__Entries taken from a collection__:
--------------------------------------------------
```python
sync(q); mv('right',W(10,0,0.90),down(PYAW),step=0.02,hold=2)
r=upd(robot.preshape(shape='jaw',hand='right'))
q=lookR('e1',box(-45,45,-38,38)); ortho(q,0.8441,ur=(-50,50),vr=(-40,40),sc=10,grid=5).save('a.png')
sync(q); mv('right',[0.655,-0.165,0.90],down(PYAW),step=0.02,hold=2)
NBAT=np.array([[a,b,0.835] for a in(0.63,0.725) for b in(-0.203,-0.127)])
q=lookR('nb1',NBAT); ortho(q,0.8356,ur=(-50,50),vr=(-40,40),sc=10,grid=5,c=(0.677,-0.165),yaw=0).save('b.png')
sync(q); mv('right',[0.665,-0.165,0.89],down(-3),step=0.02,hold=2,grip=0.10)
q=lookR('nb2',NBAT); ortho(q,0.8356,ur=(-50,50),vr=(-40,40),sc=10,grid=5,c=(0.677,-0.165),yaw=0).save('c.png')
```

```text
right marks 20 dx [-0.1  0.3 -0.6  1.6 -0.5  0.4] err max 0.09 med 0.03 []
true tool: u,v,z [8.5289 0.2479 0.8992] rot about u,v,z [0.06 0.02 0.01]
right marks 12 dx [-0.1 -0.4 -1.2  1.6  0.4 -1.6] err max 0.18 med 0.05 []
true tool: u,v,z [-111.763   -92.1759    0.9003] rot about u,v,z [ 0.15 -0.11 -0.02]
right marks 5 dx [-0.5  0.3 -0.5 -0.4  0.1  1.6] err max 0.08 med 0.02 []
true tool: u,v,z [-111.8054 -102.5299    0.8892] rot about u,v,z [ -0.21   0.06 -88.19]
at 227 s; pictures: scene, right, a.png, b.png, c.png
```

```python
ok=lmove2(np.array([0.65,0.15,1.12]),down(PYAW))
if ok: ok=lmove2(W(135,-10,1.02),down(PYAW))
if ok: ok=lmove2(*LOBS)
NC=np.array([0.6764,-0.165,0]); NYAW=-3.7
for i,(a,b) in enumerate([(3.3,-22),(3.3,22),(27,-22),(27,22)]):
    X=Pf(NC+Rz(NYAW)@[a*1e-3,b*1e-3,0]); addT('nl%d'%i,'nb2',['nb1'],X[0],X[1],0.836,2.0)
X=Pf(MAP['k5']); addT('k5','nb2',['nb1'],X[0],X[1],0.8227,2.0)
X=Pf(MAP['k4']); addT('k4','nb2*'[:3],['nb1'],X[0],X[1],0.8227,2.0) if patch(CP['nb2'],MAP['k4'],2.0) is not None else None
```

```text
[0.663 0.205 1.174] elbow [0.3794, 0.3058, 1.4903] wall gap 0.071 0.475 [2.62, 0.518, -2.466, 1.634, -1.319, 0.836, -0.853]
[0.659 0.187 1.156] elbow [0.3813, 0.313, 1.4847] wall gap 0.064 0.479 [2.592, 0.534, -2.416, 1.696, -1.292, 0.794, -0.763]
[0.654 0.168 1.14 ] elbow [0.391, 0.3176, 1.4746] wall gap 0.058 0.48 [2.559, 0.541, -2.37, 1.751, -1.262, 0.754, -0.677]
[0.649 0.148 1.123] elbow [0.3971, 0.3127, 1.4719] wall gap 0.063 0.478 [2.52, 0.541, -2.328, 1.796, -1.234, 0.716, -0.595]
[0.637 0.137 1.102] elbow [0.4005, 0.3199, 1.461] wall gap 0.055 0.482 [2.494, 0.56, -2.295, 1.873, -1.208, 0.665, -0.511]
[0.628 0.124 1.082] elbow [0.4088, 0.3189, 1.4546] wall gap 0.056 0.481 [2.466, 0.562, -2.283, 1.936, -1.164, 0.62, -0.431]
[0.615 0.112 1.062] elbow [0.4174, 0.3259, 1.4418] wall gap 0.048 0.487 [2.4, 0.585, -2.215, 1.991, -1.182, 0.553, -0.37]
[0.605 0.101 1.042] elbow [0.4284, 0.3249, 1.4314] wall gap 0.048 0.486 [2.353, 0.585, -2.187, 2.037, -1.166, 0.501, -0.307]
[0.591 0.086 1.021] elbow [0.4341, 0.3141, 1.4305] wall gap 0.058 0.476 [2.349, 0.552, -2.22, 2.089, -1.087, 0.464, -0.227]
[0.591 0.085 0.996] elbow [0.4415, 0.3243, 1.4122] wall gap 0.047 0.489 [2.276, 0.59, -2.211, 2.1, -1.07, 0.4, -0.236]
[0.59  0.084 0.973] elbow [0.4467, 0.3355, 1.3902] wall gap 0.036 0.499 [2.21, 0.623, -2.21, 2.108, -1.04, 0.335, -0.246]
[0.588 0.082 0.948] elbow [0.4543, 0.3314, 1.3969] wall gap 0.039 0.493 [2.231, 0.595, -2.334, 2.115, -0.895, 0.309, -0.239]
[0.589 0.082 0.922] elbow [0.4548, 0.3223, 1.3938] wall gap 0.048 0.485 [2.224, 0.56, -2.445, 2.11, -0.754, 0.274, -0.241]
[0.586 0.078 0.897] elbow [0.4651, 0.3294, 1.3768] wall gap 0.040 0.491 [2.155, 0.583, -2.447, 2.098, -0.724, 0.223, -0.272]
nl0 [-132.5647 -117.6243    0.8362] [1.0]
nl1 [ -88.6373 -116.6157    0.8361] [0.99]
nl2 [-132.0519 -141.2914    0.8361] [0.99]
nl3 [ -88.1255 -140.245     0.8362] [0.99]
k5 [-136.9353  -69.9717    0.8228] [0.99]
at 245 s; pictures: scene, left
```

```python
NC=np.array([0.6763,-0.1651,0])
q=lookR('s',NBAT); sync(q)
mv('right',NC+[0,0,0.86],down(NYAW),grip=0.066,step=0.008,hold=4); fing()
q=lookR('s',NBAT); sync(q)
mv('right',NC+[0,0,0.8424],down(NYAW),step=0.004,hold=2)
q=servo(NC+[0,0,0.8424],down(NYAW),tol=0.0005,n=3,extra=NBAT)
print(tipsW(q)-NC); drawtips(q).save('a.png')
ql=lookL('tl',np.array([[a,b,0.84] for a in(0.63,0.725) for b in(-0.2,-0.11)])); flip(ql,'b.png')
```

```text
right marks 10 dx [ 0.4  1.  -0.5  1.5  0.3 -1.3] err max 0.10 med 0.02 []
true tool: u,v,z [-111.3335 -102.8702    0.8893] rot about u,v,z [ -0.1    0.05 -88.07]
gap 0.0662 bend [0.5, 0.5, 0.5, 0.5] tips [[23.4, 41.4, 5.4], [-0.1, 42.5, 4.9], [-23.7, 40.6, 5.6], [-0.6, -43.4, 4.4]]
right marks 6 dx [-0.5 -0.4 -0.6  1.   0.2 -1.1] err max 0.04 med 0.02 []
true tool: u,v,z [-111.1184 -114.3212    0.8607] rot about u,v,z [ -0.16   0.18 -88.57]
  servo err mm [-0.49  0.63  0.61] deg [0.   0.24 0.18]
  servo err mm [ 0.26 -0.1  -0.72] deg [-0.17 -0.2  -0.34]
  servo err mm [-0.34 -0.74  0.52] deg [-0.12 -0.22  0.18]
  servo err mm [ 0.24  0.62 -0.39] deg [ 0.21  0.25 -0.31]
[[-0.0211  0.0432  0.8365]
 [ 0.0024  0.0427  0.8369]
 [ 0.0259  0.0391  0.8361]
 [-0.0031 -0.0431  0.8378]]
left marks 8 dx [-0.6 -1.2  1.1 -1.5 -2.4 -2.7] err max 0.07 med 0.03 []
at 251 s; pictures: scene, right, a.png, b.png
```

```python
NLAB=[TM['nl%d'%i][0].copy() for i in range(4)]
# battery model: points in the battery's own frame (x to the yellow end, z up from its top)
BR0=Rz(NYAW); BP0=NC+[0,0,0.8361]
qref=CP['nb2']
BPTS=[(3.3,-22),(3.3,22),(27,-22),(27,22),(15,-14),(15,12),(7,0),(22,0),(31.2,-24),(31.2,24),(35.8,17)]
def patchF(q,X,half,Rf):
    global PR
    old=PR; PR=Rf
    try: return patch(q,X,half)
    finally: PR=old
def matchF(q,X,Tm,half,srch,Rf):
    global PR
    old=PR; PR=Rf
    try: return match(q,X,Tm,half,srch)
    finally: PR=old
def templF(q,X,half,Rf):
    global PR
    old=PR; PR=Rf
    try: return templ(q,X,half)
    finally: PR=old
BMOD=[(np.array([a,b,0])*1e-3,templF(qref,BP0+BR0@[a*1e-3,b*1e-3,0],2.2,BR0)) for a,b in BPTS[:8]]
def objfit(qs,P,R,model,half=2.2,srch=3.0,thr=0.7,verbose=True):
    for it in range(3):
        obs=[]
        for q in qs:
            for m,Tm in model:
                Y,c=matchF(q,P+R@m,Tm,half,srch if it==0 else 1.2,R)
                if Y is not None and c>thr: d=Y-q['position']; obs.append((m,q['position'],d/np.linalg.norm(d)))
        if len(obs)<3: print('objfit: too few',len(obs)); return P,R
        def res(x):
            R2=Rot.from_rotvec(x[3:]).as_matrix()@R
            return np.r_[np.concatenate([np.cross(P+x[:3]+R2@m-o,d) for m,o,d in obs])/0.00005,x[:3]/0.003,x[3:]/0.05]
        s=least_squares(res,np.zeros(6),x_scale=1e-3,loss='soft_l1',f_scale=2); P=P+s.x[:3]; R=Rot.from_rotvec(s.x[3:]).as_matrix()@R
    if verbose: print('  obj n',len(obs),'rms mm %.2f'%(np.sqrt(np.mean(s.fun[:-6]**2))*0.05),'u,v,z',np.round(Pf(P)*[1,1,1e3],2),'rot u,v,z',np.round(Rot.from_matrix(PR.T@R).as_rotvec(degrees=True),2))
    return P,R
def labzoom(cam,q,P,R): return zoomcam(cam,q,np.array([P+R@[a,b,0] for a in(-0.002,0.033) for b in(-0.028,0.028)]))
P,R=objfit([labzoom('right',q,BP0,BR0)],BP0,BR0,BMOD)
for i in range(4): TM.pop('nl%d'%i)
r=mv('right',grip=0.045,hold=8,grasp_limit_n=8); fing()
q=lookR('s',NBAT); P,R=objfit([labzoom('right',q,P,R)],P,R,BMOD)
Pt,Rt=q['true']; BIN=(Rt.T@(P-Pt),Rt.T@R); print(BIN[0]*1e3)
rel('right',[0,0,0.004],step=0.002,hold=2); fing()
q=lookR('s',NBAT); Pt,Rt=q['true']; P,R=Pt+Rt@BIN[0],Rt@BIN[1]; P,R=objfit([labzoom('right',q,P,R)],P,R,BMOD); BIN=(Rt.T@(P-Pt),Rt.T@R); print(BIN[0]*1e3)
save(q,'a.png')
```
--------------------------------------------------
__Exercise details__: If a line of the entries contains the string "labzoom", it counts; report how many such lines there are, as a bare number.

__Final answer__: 4